Amazon declined to comment beyond a statement issued last week, which said that several of Whole Foods private labels, including 365 Everyday Value, would be available on Amazon.com and via several of its grocery delivery options.

The new Whole Foods category on Amazon.com for customers of AmazonFresh, its online grocery delivery service, turns up nearly 900 results for everything from $4.99 organic vanilla ice cream to $6.99 creamy almond butter. On Amazon's Prime Now app, which offers faster delivery, about 90 products are available to start. Amazon said previously it would add other private label brands to its selection.

Amazon's strategy for selling Whole Foods online is likely twofold, analysts say. Private label products are typically higher-margin due to lower production and marketing costs, helping add a profitable new category on the site. And Whole Foods' cachet as a healthy lifestyle brand could entice more shoppers to add food to their online shopping cart.

Amazon's push into food started in earnest in 2007, when it launched AmazonFresh in Seattle. Fresh costs $15 extra a month on top of Amazon's $99 annual Prime membership fee. But it's tricky to handle perishable items, such as ice cream in the summer heat, and the business is costly, requiring expensive refrigerated storage that thins profit margins.
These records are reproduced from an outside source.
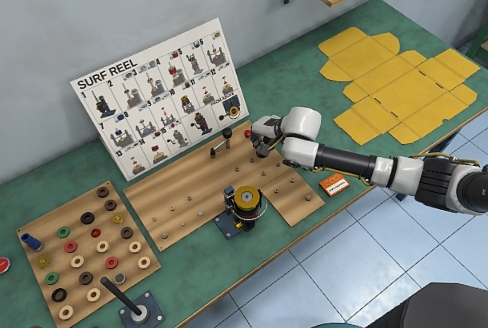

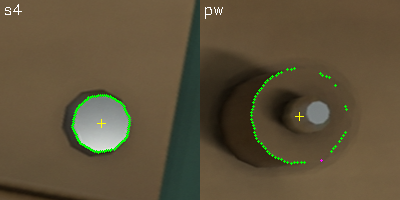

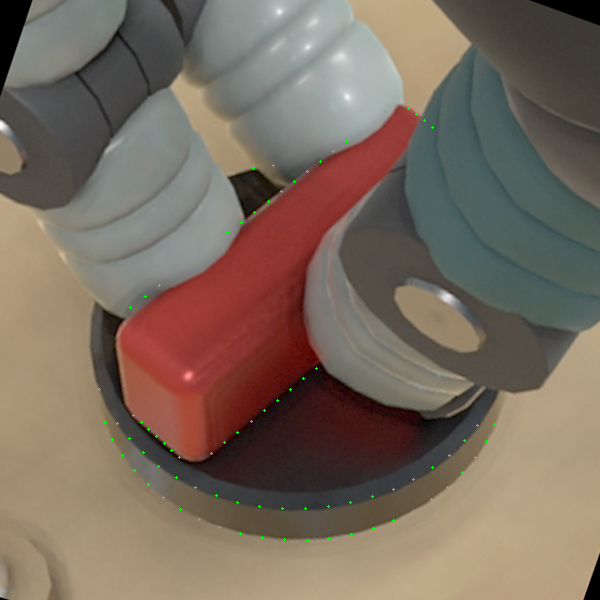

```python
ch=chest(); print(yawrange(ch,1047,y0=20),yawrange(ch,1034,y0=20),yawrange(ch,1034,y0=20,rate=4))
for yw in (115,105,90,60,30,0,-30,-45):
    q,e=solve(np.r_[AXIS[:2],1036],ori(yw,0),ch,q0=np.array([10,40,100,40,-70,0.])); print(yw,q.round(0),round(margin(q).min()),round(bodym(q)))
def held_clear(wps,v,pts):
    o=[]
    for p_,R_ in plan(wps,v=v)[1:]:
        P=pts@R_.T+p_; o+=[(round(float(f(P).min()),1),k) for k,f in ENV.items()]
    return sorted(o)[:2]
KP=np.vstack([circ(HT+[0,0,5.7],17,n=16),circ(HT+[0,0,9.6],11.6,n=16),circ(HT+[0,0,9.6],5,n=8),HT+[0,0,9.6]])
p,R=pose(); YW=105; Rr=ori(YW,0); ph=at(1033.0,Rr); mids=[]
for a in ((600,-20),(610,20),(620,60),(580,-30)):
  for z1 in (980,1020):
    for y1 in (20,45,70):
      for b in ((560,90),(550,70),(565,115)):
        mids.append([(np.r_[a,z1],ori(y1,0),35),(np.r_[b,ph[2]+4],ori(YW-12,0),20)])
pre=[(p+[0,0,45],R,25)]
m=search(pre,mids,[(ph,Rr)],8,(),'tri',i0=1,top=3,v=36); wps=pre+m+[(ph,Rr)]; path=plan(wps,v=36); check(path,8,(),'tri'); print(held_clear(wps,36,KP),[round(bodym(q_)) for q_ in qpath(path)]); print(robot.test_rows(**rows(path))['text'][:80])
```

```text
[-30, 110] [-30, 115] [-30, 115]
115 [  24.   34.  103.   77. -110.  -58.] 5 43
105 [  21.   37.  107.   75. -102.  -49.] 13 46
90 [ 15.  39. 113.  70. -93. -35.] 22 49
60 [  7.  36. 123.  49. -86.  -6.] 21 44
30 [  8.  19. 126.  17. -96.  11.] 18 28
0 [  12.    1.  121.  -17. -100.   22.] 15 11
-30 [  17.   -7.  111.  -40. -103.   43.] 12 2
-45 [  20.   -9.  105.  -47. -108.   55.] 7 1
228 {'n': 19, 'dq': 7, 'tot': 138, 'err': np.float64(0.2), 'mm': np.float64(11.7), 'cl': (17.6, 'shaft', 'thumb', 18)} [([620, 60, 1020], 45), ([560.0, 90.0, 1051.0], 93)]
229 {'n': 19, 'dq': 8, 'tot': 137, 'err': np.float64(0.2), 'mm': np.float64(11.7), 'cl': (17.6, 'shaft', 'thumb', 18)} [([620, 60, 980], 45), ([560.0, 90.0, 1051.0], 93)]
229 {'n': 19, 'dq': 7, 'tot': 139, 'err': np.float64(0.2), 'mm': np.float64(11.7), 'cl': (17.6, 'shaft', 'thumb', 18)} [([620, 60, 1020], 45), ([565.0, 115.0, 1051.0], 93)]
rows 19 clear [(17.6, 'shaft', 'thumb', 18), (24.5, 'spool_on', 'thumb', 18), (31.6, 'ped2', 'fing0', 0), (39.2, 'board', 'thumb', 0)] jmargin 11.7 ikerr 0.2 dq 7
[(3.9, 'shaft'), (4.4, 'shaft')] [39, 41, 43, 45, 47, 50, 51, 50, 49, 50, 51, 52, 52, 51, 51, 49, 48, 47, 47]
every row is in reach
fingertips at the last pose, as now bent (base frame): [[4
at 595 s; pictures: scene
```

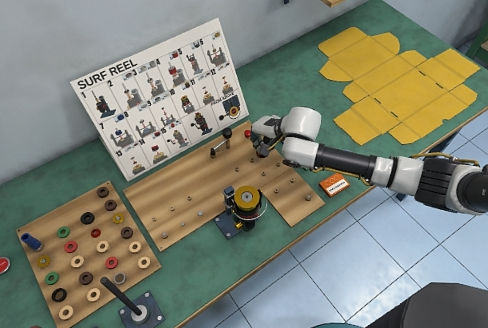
After testing it for about six years in its hometown, Amazon rolled it out to more than 20 U.S. markets, as well as London, Berlin and Tokyo.

Adding to its grocery business, Amazon's Prime Now offers a more limited selection of food with one- and two-hour delivery. In some of the 50 markets where it operates, Prime Now joined in grocery delivery with Sprouts Farmers Markets Inc. The online retail giant recently opened two brick-and-mortar AmazonFresh stores in Seattle for pickup of online orders.

But online grocery has become increasingly crowded. Delivery services such as Instacart Inc., Peapod LLC, Shipt Inc. and FreshDirect LLC have expanded nationally. Instacart has handled Whole Foods online orders since 2014. (Instacart executives have declined to say what Amazon's merger with Whole Foods will mean for its business.)

Wal-Mart Stores Inc. and Kroger Co. have rolled out in-store pickup for online orders.

While Amazon hasn't outlined exactly how it might use Whole Foods to bolster its online delivery options, people familiar with the matter have said that it's likely to introduce online grocery pickup in stores. In an announcement last week, Amazon said it would be adding lockers for package pickups in store. It is unclear if the lockers will be used for food orders.

Still, the higher prices charged by Whole Foods for its organic store goods could limit sales on a mass market platform such as Amazon, analysts say. Whole Foods diapers, sandwich bags and other dry goods that drive its private-label sales will also compete with Amazon's own private labels and other cheaper offerings.

Analysts say that adding Whole Foods private labels will help Amazon quickly track product data online that is harder to obtain in stores, helping it identify how its new pricing changes and offerings are taking effect.

"This is a great social experiment from a data perspective," says Mike Kim, a director at data performance consultancy AArete.